A teenager is diagnosed and treated for a sexually transmitted disease. Soon after, he receives a letter saying a certain brand of ointment has been shown to be an effective treatment for his type of STD.
In both hypothetical cases, a marketer has used personally identifiable health information to target a patient for communication about a particular product -- and did so without the patient's prior authorization.
Physicians and consumer advocates say this is exactly the type of practice that should be prohibited under the federal medical records privacy standards, which are intended to safeguard access to patients' sensitive health information.
"Unfortunately, the final rule condones and perhaps even encourages a wide array of marketing activity using what is supposed to be protected health information," said William J. Hall, MD, president of the American College of Physicians--American Society of Internal Medicine.
Dr. Hall testified last month before a subcommittee of the National Committee on Vital Health Statistics, which is advising the Dept. of Health and Human Services on the privacy rule's implementation.
The Bush administration said last year that it would modify certain areas of the final rule, which President Clinton issued just before he left office. The privacy standards are scheduled to take effect on April 14, 2003.

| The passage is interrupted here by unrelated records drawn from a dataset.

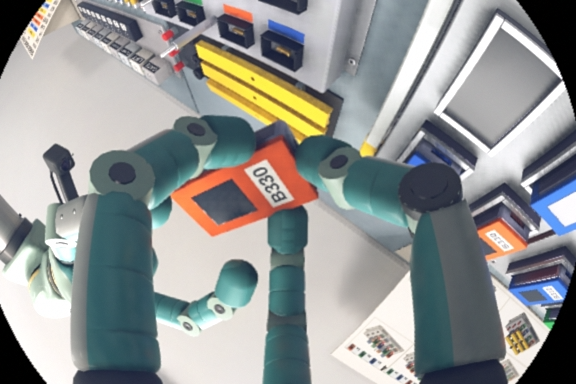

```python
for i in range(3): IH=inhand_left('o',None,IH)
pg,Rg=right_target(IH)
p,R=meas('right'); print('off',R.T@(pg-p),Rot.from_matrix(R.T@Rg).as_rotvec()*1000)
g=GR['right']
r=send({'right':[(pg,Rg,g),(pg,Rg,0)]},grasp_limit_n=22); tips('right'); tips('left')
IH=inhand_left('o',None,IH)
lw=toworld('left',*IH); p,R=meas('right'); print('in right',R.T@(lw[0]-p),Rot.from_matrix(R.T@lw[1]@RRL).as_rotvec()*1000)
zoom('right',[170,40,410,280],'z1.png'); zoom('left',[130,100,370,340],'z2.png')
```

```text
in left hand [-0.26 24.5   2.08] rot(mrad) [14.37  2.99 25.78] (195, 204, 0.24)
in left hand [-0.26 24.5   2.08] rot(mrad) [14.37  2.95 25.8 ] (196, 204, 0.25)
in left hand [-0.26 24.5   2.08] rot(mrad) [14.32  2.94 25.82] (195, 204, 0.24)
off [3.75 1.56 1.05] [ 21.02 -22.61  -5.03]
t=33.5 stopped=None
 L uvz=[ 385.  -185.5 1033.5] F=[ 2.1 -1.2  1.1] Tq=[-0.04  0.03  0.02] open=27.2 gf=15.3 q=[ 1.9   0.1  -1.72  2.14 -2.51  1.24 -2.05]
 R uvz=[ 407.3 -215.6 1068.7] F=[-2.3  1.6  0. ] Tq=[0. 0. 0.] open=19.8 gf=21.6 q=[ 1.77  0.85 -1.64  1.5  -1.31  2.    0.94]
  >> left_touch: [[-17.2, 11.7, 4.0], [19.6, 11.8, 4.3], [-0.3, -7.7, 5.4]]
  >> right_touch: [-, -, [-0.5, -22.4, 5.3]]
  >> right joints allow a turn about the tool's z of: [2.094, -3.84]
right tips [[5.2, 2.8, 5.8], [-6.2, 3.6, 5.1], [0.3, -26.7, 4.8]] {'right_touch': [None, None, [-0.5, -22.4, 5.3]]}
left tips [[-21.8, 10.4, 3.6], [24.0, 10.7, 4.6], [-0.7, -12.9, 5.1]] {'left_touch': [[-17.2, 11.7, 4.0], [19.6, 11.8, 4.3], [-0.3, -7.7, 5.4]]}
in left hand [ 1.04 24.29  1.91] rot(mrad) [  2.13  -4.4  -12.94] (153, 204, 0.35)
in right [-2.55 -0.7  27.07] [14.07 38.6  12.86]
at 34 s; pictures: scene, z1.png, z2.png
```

The American Medical Association has been actively advocating changes to the rule based on current AMA policy, which says that physicians, hospitals and others in the health care system have a duty to keep patient information private.
The marketing section, in particular, is one area of the regulation that physician and consumer groups would like to see tightened. They say that, at the very least, patients should have the opportunity to allow, prohibit or restrict the disclosure of their personal health information before it is disclosed to anyone for marketing purposes.

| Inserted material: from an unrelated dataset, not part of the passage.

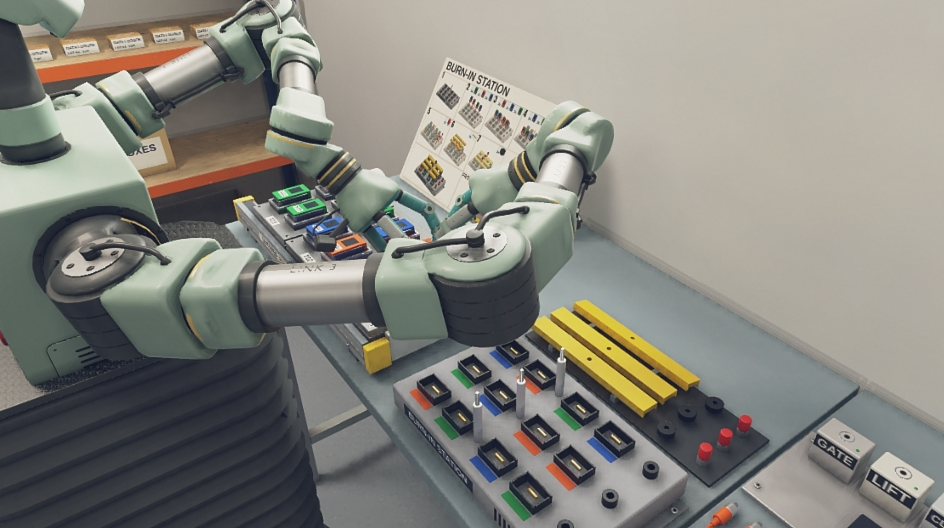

Instead, the final rule lays out certain conditions under which a health care entity or third party may use or disclose a patient's personally identifiable health information for marketing purposes without first obtaining the patient's authorization.
Exceptions "swallow the rule"
The marketing provisions provide several exemptions that essentially "swallow the rule" requiring patients' prior consent for the use or disclosure of their personal health information, several witnesses told the privacy panel.
For example, marketing communications that occur in a "face-to-face" encounter with a patient or over the telephone are exempt.
This means that a patient who has just been discharged after a major hospital stay could be visited by a door-to-door salesperson or called by a telemarketer when they are convalescing at home, said Dr. Hall. Under this exemption, the patient's private health information could be used to promote not just medical items and services, but vacations, magazines and other products that aren't related to health care.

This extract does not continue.